Le métier de soignant en psychiatrie a connu, en d’autres temps, d’autres approches quand il s’appelait gardien des fous, et qu’il était centré sur le contrôle, la surveillance des patients, des traitements médicaux et l’adaptation aux normes de notre société. Cette profession-là n’est pas en danger. Elle s’est même généralisée.

Pour nous, infirmières ayant l’ambition d’une profession qui réfléchit à ce que soigner veut dire, ce qui est empêché aujourd’hui est agi sur plusieurs fronts. Mais c’est bien la relation humaine dans sa complexité, et dans la parole, qui est obstruée. C’est une certaine approche psychodynamique des soins psychiques, dans la relation transférentielle, que Freud et la psychanalyse développée par les générations qui ont suivi, a révélé comme étant la clé de voûte de notre psychisme et cause de ses souffrances.

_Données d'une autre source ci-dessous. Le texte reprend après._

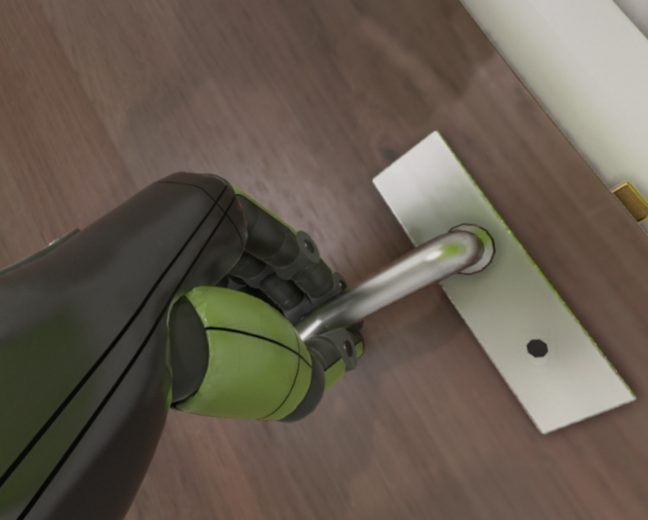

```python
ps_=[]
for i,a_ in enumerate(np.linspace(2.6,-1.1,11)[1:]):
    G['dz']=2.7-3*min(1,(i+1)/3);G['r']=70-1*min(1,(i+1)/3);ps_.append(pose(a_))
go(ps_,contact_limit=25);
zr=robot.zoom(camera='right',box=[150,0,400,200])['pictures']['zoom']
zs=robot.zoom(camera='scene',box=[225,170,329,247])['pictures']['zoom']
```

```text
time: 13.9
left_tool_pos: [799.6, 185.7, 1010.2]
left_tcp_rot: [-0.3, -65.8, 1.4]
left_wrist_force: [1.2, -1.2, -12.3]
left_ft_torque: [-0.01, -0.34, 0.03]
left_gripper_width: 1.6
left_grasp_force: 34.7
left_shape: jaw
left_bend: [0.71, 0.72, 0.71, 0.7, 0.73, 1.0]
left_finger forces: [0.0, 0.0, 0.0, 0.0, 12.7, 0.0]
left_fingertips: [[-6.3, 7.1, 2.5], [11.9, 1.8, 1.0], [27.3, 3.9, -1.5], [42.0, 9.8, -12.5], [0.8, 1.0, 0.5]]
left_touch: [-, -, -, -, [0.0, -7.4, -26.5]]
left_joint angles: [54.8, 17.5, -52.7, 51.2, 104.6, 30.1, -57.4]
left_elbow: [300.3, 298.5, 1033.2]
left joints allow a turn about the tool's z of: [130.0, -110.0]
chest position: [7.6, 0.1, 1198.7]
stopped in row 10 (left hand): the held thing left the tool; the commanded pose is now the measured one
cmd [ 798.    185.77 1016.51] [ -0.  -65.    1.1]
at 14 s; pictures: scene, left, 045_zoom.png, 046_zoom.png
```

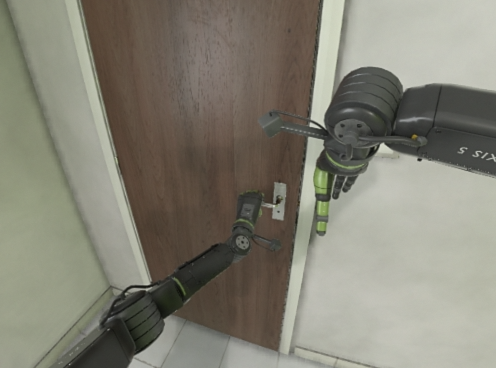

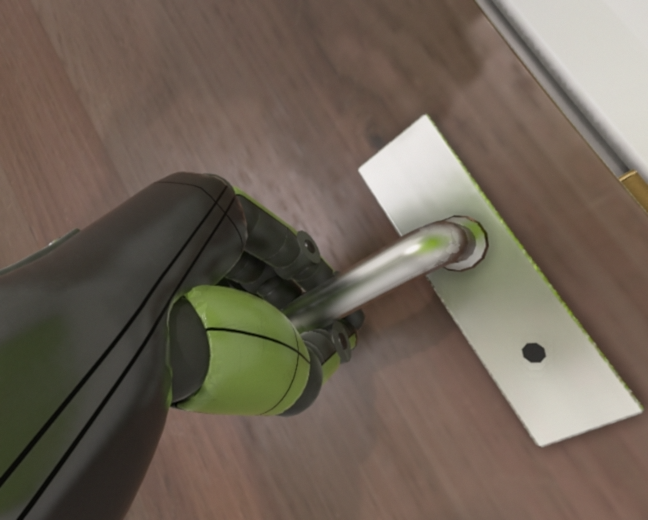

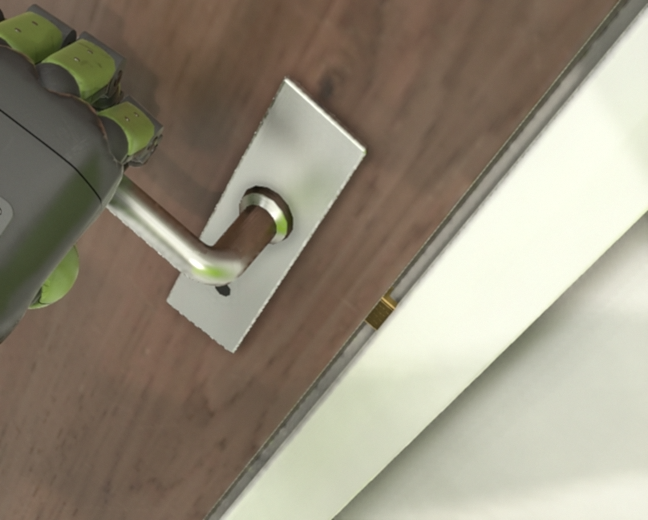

C’est ce lien au langage, à la relation et au temps nécessaire à son instauration entre deux sujets qui, aujourd’hui, est attaqué dans les soins infirmiers en psychiatrie. Il nous faut réaffirmer, en tant qu’infirmières, la défense d’une causalité psychique des pathologies psychiatriques.

Jusqu’en 1992, date de la suppression du diplôme d’infirmier de secteur psychiatrique, la profession avait acquis, grâce à une formation spécifique et l’éclairage de la psychanalyse, ses galons de soignants. Aujourd’hui cet acquis est à reconquérir.

Mais c’est une autre question, autant dire un chantier, que nous n’aurons pas le temps d’aborder aujourd’hui.

Nous vous remercions de votre attention.

 

13 octobre 2023,  

Julie Cubells, Madeleine Jimena Friard.